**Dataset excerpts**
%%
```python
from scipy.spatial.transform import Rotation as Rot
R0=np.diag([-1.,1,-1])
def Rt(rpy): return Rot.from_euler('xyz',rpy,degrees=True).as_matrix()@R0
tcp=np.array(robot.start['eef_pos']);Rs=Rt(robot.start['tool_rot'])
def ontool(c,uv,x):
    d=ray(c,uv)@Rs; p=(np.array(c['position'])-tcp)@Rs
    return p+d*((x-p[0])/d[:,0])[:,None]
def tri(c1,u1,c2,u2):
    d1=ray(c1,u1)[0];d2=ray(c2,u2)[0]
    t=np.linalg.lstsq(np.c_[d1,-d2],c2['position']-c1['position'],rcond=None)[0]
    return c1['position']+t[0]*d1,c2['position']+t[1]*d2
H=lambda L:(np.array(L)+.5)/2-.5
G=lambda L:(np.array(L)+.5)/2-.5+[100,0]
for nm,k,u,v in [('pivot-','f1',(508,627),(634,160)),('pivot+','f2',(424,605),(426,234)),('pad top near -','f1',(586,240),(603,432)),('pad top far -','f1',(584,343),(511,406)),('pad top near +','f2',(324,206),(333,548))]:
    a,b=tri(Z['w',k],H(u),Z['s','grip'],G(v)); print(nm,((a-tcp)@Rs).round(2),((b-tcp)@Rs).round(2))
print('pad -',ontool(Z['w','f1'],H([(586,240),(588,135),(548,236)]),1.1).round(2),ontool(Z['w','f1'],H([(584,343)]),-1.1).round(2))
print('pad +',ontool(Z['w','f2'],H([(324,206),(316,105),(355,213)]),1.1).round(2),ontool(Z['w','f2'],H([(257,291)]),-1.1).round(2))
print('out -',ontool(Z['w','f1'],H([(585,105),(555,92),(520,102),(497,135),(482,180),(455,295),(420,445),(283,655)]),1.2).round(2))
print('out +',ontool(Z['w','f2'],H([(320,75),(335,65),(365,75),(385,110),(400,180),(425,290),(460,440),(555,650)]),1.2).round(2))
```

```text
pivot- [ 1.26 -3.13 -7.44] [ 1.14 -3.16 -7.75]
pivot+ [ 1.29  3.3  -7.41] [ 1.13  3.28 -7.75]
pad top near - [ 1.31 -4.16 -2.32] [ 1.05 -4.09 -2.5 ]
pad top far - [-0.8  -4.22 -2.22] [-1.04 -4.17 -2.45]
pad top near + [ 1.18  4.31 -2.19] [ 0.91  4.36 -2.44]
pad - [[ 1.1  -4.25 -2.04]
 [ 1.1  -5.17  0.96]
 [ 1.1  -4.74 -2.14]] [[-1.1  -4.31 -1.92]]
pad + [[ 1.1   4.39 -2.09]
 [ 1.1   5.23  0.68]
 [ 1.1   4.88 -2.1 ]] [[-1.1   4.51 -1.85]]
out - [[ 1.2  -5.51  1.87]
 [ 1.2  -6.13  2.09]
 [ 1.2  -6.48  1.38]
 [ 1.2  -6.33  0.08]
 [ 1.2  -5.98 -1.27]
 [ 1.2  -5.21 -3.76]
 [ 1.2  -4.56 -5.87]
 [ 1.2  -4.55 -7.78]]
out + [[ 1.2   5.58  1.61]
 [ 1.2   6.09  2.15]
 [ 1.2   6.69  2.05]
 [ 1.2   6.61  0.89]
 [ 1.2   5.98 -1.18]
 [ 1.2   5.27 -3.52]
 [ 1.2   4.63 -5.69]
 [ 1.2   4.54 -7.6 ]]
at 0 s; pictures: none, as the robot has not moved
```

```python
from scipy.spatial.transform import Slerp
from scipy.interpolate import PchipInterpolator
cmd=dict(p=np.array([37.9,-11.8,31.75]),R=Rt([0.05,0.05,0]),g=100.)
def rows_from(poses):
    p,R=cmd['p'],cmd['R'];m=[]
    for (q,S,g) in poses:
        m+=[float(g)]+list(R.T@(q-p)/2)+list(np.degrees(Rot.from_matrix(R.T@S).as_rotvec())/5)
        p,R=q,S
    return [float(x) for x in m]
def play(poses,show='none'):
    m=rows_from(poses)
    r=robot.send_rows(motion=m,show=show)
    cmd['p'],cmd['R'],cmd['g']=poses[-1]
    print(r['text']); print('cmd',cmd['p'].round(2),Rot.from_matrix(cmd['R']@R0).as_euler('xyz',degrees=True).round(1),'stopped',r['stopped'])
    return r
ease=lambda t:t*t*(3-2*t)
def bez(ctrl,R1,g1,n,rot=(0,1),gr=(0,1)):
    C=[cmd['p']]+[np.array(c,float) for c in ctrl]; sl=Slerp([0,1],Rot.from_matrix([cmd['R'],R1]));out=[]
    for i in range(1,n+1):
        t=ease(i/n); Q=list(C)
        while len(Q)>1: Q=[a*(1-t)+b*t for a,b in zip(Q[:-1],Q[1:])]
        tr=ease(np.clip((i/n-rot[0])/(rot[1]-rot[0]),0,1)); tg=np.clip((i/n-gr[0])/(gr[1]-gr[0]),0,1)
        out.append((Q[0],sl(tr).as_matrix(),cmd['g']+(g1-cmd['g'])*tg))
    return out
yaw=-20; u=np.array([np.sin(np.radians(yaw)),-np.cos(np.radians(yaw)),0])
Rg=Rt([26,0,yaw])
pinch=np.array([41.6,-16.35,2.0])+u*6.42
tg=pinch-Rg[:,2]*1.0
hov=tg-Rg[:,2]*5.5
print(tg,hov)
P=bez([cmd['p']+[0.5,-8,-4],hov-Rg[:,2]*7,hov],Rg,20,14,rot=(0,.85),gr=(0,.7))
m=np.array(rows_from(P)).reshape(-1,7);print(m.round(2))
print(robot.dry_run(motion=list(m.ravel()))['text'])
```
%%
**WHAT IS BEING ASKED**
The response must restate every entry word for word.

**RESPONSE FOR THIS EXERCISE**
```python
from scipy.spatial.transform import Rotation as Rot
R0=np.diag([-1.,1,-1])
def Rt(rpy): return Rot.from_euler('xyz',rpy,degrees=True).as_matrix()@R0
tcp=np.array(robot.start['eef_pos']);Rs=Rt(robot.start['tool_rot'])
def ontool(c,uv,x):
    d=ray(c,uv)@Rs; p=(np.array(c['position'])-tcp)@Rs
    return p+d*((x-p[0])/d[:,0])[:,None]
def tri(c1,u1,c2,u2):
    d1=ray(c1,u1)[0];d2=ray(c2,u2)[0]
    t=np.linalg.lstsq(np.c_[d1,-d2],c2['position']-c1['position'],rcond=None)[0]
    return c1['position']+t[0]*d1,c2['position']+t[1]*d2
H=lambda L:(np.array(L)+.5)/2-.5
G=lambda L:(np.array(L)+.5)/2-.5+[100,0]
for nm,k,u,v in [('pivot-','f1',(508,627),(634,160)),('pivot+','f2',(424,605),(426,234)),('pad top near -','f1',(586,240),(603,432)),('pad top far -','f1',(584,343),(511,406)),('pad top near +','f2',(324,206),(333,548))]:
    a,b=tri(Z['w',k],H(u),Z['s','grip'],G(v)); print(nm,((a-tcp)@Rs).round(2),((b-tcp)@Rs).round(2))
print('pad -',ontool(Z['w','f1'],H([(586,240),(588,135),(548,236)]),1.1).round(2),ontool(Z['w','f1'],H([(584,343)]),-1.1).round(2))
print('pad +',ontool(Z['w','f2'],H([(324,206),(316,105),(355,213)]),1.1).round(2),ontool(Z['w','f2'],H([(257,291)]),-1.1).round(2))
print('out -',ontool(Z['w','f1'],H([(585,105),(555,92),(520,102),(497,135),(482,180),(455,295),(420,445),(283,655)]),1.2).round(2))
print('out +',ontool(Z['w','f2'],H([(320,75),(335,65),(365,75),(385,110),(400,180),(425,290),(460,440),(555,650)]),1.2).round(2))
```

```text
pivot- [ 1.26 -3.13 -7.44] [ 1.14 -3.16 -7.75]
pivot+ [ 1.29  3.3  -7.41] [ 1.13  3.28 -7.75]
pad top near - [ 1.31 -4.16 -2.32] [ 1.05 -4.09 -2.5 ]
pad top far - [-0.8  -4.22 -2.22] [-1.04 -4.17 -2.45]
pad top near + [ 1.18  4.31 -2.19] [ 0.91  4.36 -2.44]
pad - [[ 1.1  -4.25 -2.04]
 [ 1.1  -5.17  0.96]
 [ 1.1  -4.74 -2.14]] [[-1.1  -4.31 -1.92]]
pad + [[ 1.1   4.39 -2.09]
 [ 1.1   5.23  0.68]
 [ 1.1   4.88 -2.1 ]] [[-1.1   4.51 -1.85]]
out - [[ 1.2  -5.51  1.87]
 [ 1.2  -6.13  2.09]
 [ 1.2  -6.48  1.38]
 [ 1.2  -6.33  0.08]
 [ 1.2  -5.98 -1.27]
 [ 1.2  -5.21 -3.76]
 [ 1.2  -4.56 -5.87]
 [ 1.2  -4.55 -7.78]]
out + [[ 1.2   5.58  1.61]
 [ 1.2   6.09  2.15]
 [ 1.2   6.69  2.05]
 [ 1.2   6.61  0.89]
 [ 1.2   5.98 -1.18]
 [ 1.2   5.27 -3.52]
 [ 1.2   4.63 -5.69]
 [ 1.2   4.54 -7.6 ]]
at 0 s; pictures: none, as the robot has not moved
```

```python
from scipy.spatial.transform import Slerp
from scipy.interpolate import PchipInterpolator
cmd=dict(p=np.array([37.9,-11.8,31.75]),R=Rt([0.05,0.05,0]),g=100.)
def rows_from(poses):
    p,R=cmd['p'],cmd['R'];m=[]
    for (q,S,g) in poses:
        m+=[float(g)]+list(R.T@(q-p)/2)+list(np.degrees(Rot.from_matrix(R.T@S).as_rotvec())/5)
        p,R=q,S
    return [float(x) for x in m]
def play(poses,show='none'):
    m=rows_from(poses)
    r=robot.send_rows(motion=m,show=show)
    cmd['p'],cmd['R'],cmd['g']=poses[-1]
    print(r['text']); print('cmd',cmd['p'].round(2),Rot.from_matrix(cmd['R']@R0).as_euler('xyz',degrees=True).round(1),'stopped',r['stopped'])
    return r
ease=lambda t:t*t*(3-2*t)
def bez(ctrl,R1,g1,n,rot=(0,1),gr=(0,1)):
    C=[cmd['p']]+[np.array(c,float) for c in ctrl]; sl=Slerp([0,1],Rot.from_matrix([cmd['R'],R1]));out=[]
    for i in range(1,n+1):
        t=ease(i/n); Q=list(C)
        while len(Q)>1: Q=[a*(1-t)+b*t for a,b in zip(Q[:-1],Q[1:])]
        tr=ease(np.clip((i/n-rot[0])/(rot[1]-rot[0]),0,1)); tg=np.clip((i/n-gr[0])/(gr[1]-gr[0]),0,1)
        out.append((Q[0],sl(tr).as_matrix(),cmd['g']+(g1-cmd['g'])*tg))
    return out
yaw=-20; u=np.array([np.sin(np.radians(yaw)),-np.cos(np.radians(yaw)),0])
Rg=Rt([26,0,yaw])
pinch=np.array([41.6,-16.35,2.0])+u*6.42
tg=pinch-Rg[:,2]*1.0
hov=tg-Rg[:,2]*5.5
print(tg,hov)
P=bez([cmd['p']+[0.5,-8,-4],hov-Rg[:,2]*7,hov],Rg,20,14,rot=(0,.85),gr=(0,.7))
m=np.array(rows_from(P)).reshape(-1,7);print(m.round(2))
print(robot.dry_run(motion=list(m.ravel()))['text'])
```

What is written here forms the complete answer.